Saw an article not long ago that pretty much said that private airports are not getting the security they should be getting, post 9/11 and all. Apparently when it comes to flying without being made to feel like a criminal or having your 5 year old kid's name on the watch-list, get rich quick! (oops, nevermind, Ted Kennedy was on a watch-list of somekind, for months. Maybe this rule of thumb only applies to Republicans.)


One would think, that in this "going-to-hell-in-a-hand-basket" world in which we live, private airports could be one of the biggest dangers we face, because the wealthy are just simply too important to fly public aircraft or to fly private aircraft into or out of public airports, like the one just over the 5 rivers from here. God, it takes all of 30 minutes to drive to the public airport. To the very wealthy that is just too much of an inconvenience, not to mention all the airport security the rest of us must be subjected in order to feel safe.


So, is their convenience putting the nation at risk? What's the deal?


While the rest of us find ourselves running through airports in our sock feet, carrying our shoes and our carry-ons, convinced we are safe because we have been subjected to the airport security Nazi-fest, which it seems was designed to harass and unnerve even the most law-abiding among us, the airlines cram all kinds of un-searched crap into the underbelly of the plane we are about to board.


It's called "security awareness," not security. The more "they" harass us the safer we feel? Maybe that works for some of us. Maybe we do feel safer, the more we are searched, made to undress in public places and generally made to feel like a criminal. It doesn't work so well for me. It basically pisses me off.


Hey, if it works for you, just run out, commit crime and threaten suicide. You can be guaranteed absolute safety in solitude....well...given that your jailer is not also a rapist or some other form of sociopathic nutjob.

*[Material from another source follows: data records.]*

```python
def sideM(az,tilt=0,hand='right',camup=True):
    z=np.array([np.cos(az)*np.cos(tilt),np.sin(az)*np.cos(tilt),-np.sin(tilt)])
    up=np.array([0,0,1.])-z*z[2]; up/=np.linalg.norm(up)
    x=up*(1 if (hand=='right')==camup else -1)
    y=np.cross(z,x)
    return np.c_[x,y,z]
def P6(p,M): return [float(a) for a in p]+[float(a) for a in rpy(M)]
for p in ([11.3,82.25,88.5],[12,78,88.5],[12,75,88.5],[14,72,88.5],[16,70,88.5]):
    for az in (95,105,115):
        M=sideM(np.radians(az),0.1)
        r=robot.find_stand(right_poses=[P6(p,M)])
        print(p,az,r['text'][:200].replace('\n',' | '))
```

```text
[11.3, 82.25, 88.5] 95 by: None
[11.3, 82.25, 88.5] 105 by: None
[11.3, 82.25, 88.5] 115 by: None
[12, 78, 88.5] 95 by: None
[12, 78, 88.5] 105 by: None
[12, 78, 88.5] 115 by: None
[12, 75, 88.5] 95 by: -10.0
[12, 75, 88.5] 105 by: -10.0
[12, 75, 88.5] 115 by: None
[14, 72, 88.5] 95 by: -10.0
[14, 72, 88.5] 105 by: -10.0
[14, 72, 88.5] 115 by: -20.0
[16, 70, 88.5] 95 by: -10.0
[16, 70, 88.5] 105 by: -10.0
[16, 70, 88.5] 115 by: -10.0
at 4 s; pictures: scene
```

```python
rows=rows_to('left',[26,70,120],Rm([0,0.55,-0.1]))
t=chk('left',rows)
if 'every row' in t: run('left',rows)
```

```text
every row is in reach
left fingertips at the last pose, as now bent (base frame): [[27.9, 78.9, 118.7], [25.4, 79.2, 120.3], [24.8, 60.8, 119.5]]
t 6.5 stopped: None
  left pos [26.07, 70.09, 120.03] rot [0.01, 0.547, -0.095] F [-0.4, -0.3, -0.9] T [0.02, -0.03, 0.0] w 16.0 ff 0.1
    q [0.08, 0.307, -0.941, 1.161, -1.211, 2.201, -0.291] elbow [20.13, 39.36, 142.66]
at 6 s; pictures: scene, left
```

In my air travel since 9/11, I have had the privilege of traveling overseas three times. Seemed like every time I left the country, the color-coded threat level found some reason to go orange before I could get back. While the European cities and, even Egypt, took all this in stride, all hell would always break loose as soon as I reached U.S.A. soil. It got to the point that I didn't mind traveling, as long as I didn't have to come home. Everything seemed normal in European cities. No overly officious security people, searching baby strollers or the walkers of old men. It occurred to me that Europe had been dealing with terrorrism, of one type or another, for decades. The Europeans don't feel the need to subject everyone to SS-like officiousness.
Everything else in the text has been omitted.